Top speed occurs when $a=0$ and hence $$v_{top} \approx \sqrt[3]{ \frac{P_{max}}{m \beta} } $$
This applies only the the car is drag limits (and not gear limited) and that it is designed with getting peak power at the rpm corresponding to top speed. Some cars with 6 speeds, may only achieve top speed in 5th gear, and 6th gear is just an "overdrive".
A: The car reaches terminal velocity when power in = power out. The power that an engine can deliver depends on the gear ratio and the rpm.
The car has several sources of power dissipation - rolling friction and air drag are the two most important ones.
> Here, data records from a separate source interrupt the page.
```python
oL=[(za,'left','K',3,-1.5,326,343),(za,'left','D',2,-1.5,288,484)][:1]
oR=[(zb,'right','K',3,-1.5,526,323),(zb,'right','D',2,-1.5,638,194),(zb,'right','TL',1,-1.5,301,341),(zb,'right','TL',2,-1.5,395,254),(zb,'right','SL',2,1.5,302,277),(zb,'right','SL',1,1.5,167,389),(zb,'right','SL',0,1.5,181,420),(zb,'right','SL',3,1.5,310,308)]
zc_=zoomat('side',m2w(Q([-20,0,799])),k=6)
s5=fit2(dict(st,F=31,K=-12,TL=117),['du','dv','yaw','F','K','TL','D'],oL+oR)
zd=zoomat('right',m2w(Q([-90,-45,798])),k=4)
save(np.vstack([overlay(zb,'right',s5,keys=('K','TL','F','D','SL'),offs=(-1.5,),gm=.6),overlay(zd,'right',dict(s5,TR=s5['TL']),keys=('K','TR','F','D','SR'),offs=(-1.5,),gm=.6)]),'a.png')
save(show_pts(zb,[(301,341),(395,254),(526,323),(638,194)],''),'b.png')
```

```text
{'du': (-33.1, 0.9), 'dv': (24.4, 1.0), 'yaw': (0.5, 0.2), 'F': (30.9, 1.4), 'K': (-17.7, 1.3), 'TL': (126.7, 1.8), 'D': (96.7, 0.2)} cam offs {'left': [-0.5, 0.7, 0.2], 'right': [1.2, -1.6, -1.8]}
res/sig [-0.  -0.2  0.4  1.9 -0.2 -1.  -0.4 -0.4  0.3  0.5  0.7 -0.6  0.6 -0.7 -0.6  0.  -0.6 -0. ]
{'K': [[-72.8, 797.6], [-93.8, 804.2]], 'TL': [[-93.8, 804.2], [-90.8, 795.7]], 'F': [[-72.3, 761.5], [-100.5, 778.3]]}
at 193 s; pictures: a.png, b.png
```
The power these take is a function of velocity - so more power (but a smaller fraction) goes into rolling friction as the car goes faster.
Simple way of formulating this:
$$\begin{align}P_{engine}&=f(v,...)\\
F_{air}&=\frac12\rho v^2 A\cdot C_D\\
F_{roll}&=\mu_r F_n\\
P_{resistance}&=(F_{air}+F_{roll})v\end{align}$$
A: Answer is "it depends" (on speed).
Forces acting against engine force $F_e$ are:
Air friction: $ F_a = - \frac 1 2 \rho C_D A v^2$
Rolling friction: $ F_r = -m g \mu_{rr} $
Equation for terminal velocity (balance of forces):
$F_e - F_a - F_r = 0$
$F_e = F_a + F_r$
Expressing them in terms of power (P = F*v):
$P_e = F_a * v + F_r * v$
$P_e =  \frac 1 2 \rho C_D A v^3 + m g \mu_{rr} v$
If you plot separately the two factors, you can see that for speeds lower than $V_{threshold}$ the $m g \mu_{rr} v$  factor will prevail, hence at low speed the rolling friction prevails on air friction:

Y = Power [W]
X = Speed [m/s]

*

*mass = 1000 kg

*$\mu_{rr} = 0.01$

*$\rho = 1.225 kg/m3$

*$g = 9.81 \frac m{s^2}$

*Cd = 0.3

*$A = 2.2 m^2$
Link to interactive plot
This means that for low speed you can approximate calculations by neglecting air drag. But terminal velocity of a car is high, hence you cannot neglect it.
Calculating trend of speed in time is not a linear problem because it involves derivatives. Expressing the equation again in terms of force tather than power:
$F_e - F_a - F_w = m * \frac {dv}{dt}$
$\frac {P_e} v - \frac 1 2 \rho C_D A v^2 - m g \mu_{rr} = m * \frac {dv}{dt} $
$m  \frac {dv}{dt} = \frac {K_1} v +  K_2 v^2 + K_3$
I think the solution involves hyperbolic tangent ( tanh() ).